Bon nombre d’arbres séculaires n’ont pas encore été présentés sur le blog, mais petit à petit le réseau des reporters s’étend et couvre de plus en plus de territoires. Suivons encore une fois Damien en Normandie [1] à la rencontre d’un phénomène : l’aubépine de Bouquetot, un arbre séculaire dont la renommée a largement dépassé les frontières de l’Eure.
Peu de données concernant cette aubépine si ce n’est quelques lignes de-ci de-là dans les livres, je m’appuierai donc sur les données fournies par Henri Gadeau de Kerville en 1891, ainsi que sur la fiche d’inventaire du patrimoine culturel de Bouquetot réalisée par Yann Leborgne [2]. Enfin, sachant l’aubépine protégée par une enceinte Damien n’avait pas pris de quoi la mesurer, mais des courriers ont été envoyés à différentes associations locales…
L’aubépine de Bouquetot, autrement appelée « La Belle Epine », est une aubépine blanche commune, régulièrement taillée en bol depuis le milieu du XIXème siècle, dont l’âge fut estimé il y a environ 120 ans par le naturaliste Henri Gadeau de Kerville qui lui attribuait plus de 500 ans. La « Belle-Épine » aurait donc aujourd’hui entre 600 et 700 ans, ce qui coïncide avec la date de plantation « vers 1360 » que lui attribue la tradition.

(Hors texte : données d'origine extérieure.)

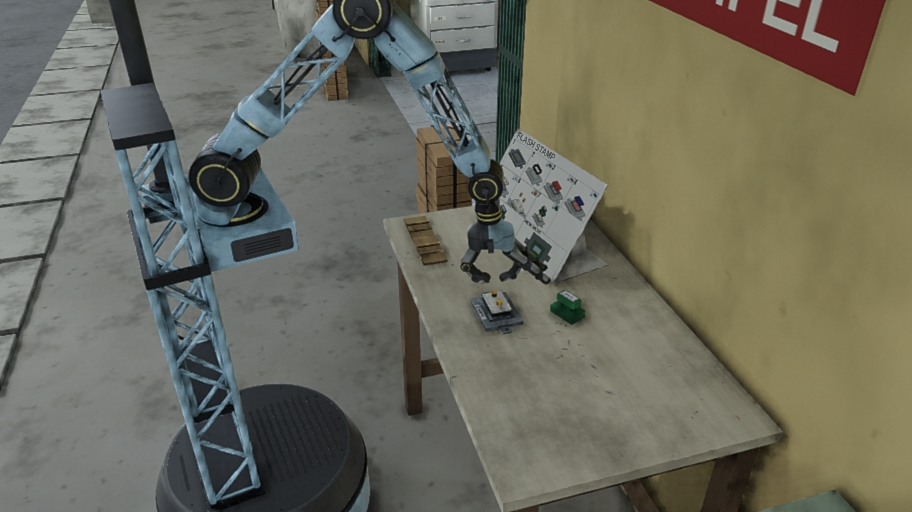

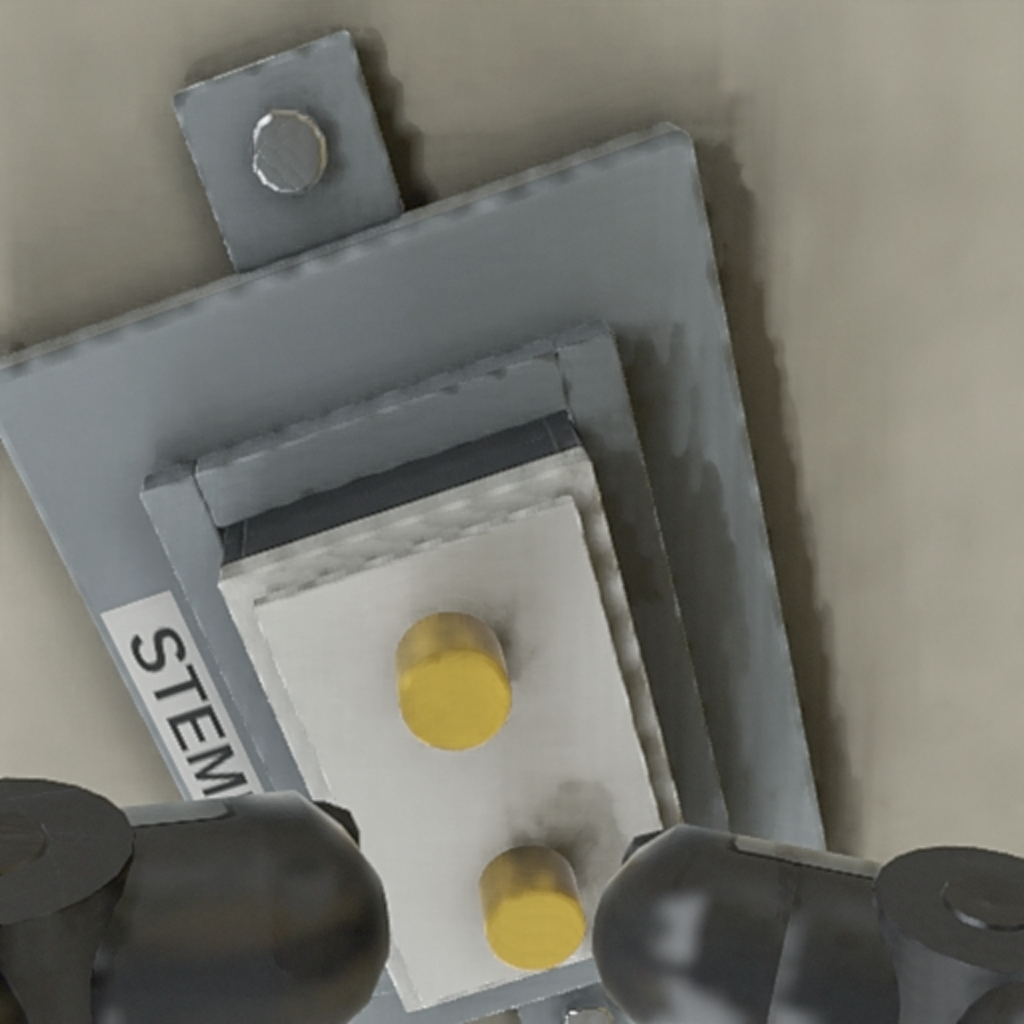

Selon la même tradition, la plantation de cette aubépine au début du règne du Charles V aurait procédé d’une célébration du rattachement de la Normandie à la France. Quoiqu’il en soit de la véracité historique de ce récit, il faut surtout retenir qu’il institue la Belle Epine comme un arbre de mémoire dont la naissance en tant qu’acte politique exprime des appartenances territoriales : elle resitue la localité de Bouquetot dans l’ensemble Normand, et cet ensemble Normand au sein de la France. La présence de cette aubépine est donc censée agir auprès des Hommes comme un rappel de territorialités.
Une telle interprétation de la légende de plantation de cet arbre est parfaitement compatible avec l’information livrée par Henri Gadeau de Kerville selon laquelle la pratique était autrefois répandue dans la campagne Normande de faire pousser des pieds d’aubépines pour délimiter des parcelles rurales. Usant de leur longévité, les propriétaires en plantaient aux angles de leur terrain afin de borner l’espace et s’assurer ainsi la pérennité d’une appartenance. Un tel rapport à l’aubépine pourrait expliquer pourquoi celle de Bouquetot est encore présentée de nos jours comme un « symbole de virginité » ; il y aurait peut-être derrière ce symbolisme une signification d’inviolabilité du territoire.
Mesures de mai 1891 : 2,21m de circonférence à 1m, hauteur totale de 3,78m.